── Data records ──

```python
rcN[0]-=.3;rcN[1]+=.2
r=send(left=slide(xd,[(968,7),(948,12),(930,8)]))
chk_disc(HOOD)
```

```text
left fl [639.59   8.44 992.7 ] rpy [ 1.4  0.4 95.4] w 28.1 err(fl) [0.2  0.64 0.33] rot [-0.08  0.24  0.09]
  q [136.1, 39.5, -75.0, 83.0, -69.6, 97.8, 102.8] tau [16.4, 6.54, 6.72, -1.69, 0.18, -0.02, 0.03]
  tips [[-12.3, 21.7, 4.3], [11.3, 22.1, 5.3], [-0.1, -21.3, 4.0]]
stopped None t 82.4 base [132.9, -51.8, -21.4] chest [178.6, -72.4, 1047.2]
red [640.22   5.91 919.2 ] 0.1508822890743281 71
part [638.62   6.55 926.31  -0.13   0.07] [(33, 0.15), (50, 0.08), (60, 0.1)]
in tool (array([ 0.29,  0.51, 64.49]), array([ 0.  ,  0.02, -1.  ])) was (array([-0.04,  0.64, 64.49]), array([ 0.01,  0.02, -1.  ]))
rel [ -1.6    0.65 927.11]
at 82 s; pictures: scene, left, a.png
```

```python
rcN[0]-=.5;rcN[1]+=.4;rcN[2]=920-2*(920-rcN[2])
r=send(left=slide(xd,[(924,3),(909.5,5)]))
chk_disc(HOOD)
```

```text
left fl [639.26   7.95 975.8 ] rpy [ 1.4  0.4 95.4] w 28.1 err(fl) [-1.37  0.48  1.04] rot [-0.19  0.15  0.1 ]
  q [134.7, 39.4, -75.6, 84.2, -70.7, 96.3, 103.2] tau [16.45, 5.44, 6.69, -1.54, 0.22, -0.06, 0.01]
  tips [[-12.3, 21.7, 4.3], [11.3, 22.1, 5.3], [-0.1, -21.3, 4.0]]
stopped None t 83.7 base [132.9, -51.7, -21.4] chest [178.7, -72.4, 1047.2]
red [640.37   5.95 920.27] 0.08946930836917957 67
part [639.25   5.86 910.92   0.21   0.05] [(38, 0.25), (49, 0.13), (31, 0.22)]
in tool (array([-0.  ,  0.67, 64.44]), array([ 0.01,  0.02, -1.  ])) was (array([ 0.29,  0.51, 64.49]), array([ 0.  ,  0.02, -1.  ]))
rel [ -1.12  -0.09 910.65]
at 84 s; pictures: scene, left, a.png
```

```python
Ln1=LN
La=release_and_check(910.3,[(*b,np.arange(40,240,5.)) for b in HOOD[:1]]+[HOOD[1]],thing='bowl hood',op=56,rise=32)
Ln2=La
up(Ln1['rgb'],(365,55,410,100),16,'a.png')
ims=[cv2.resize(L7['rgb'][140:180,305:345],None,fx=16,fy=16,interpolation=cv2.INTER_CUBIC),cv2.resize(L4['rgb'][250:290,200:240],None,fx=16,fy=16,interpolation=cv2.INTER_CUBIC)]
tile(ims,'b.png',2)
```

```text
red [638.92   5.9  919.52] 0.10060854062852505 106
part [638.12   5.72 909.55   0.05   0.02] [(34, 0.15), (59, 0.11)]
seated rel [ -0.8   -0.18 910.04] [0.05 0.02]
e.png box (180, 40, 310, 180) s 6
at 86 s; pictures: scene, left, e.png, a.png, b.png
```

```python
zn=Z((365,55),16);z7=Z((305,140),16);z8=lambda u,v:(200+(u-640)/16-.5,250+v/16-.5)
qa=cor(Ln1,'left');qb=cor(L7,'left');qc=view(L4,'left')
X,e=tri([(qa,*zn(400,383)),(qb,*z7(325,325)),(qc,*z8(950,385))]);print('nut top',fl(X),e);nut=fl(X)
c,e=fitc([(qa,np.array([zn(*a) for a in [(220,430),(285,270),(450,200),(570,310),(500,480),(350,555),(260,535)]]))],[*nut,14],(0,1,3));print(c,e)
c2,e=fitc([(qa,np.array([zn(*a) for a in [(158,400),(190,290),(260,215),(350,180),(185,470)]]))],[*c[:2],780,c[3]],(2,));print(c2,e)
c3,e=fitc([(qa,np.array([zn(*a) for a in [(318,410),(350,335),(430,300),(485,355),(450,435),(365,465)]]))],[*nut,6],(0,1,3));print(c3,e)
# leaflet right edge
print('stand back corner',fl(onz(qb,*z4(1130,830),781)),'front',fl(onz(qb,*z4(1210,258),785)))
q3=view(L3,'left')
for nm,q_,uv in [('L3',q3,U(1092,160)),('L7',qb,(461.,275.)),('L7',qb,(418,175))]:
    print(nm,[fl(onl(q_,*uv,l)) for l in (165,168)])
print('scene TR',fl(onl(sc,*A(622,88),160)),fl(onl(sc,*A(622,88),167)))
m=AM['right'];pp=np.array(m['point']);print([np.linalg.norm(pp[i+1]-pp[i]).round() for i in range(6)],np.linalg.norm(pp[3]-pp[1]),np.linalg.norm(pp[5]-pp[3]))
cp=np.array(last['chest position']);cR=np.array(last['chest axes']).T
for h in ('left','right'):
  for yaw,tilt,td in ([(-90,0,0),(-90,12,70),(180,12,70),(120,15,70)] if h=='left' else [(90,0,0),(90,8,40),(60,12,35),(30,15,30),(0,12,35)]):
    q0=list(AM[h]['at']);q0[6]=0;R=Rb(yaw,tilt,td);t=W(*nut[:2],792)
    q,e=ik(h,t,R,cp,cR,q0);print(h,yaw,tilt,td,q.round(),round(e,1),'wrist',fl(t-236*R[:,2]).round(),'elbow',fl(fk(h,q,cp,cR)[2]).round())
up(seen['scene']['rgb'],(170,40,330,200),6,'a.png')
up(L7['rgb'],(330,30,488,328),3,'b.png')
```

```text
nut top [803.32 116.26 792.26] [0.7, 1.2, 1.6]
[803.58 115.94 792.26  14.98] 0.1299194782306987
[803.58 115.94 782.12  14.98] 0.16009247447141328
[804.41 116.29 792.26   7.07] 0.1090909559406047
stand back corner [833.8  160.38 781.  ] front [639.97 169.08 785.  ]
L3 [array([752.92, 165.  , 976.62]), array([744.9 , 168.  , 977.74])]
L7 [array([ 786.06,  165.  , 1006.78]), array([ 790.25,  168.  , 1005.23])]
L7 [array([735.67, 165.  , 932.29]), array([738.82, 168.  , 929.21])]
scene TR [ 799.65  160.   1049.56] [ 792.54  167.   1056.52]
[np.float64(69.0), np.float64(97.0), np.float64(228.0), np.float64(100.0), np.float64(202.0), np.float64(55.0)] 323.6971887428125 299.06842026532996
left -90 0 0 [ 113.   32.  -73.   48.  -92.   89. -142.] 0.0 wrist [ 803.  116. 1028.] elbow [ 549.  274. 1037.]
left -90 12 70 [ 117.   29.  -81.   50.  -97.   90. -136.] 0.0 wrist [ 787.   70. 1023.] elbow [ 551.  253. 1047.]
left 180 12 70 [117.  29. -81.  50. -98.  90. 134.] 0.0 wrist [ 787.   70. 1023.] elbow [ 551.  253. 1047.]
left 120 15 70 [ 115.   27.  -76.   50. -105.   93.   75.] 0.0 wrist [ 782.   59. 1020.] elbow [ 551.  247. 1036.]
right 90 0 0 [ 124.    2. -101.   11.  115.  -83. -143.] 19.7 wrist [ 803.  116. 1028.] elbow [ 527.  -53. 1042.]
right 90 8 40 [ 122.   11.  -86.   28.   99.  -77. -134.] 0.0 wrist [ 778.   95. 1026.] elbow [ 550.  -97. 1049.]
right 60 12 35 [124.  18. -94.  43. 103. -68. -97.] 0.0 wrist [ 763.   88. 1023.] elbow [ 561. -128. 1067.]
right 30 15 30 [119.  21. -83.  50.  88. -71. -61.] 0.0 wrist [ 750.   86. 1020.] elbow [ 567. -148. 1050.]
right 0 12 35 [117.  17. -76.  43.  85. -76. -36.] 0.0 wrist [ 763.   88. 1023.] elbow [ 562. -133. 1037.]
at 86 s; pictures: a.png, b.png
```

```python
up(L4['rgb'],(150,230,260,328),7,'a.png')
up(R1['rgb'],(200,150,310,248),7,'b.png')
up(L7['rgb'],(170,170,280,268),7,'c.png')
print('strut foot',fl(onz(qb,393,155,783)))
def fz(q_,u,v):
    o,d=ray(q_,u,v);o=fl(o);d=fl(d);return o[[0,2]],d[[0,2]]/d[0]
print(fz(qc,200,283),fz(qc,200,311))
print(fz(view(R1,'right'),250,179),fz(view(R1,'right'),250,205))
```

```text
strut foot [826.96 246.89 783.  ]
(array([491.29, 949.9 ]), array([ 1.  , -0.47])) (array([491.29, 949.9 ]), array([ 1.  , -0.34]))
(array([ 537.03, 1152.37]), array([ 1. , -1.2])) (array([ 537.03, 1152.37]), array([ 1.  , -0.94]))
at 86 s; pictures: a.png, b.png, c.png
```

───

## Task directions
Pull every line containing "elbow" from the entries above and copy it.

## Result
    q,e=ik(h,t,R,cp,cR,q0);print(h,yaw,tilt,td,q.round(),round(e,1),'wrist',fl(t-236*R[:,2]).round(),'elbow',fl(fk(h,q,cp,cR)[2]).round())
left -90 0 0 [ 113.   32.  -73.   48.  -92.   89. -142.] 0.0 wrist [ 803.  116. 1028.] elbow [ 549.  274. 1037.]
left -90 12 70 [ 117.   29.  -81.   50.  -97.   90. -136.] 0.0 wrist [ 787.   70. 1023.] elbow [ 551.  253. 1047.]
left 180 12 70 [117.  29. -81.  50. -98.  90. 134.] 0.0 wrist [ 787.   70. 1023.] elbow [ 551.  253. 1047.]
left 120 15 70 [ 115.   27.  -76.   50. -105.   93.   75.] 0.0 wrist [ 782.   59. 1020.] elbow [ 551.  247. 1036.]
right 90 0 0 [ 124.    2. -101.   11.  115.  -83. -143.] 19.7 wrist [ 803.  116. 1028.] elbow [ 527.  -53. 1042.]
right 90 8 40 [ 122.   11.  -86.   28.   99.  -77. -134.] 0.0 wrist [ 778.   95. 1026.] elbow [ 550.  -97. 1049.]
right 60 12 35 [124.  18. -94.  43. 103. -68. -97.] 0.0 wrist [ 763.   88. 1023.] elbow [ 561. -128. 1067.]
right 30 15 30 [119.  21. -83.  50.  88. -71. -61.] 0.0 wrist [ 750.   86. 1020.] elbow [ 567. -148. 1050.]
right 0 12 35 [117.  17. -76.  43.  85. -76. -36.] 0.0 wrist [ 763.   88. 1023.] elbow [ 562. -133. 1037.]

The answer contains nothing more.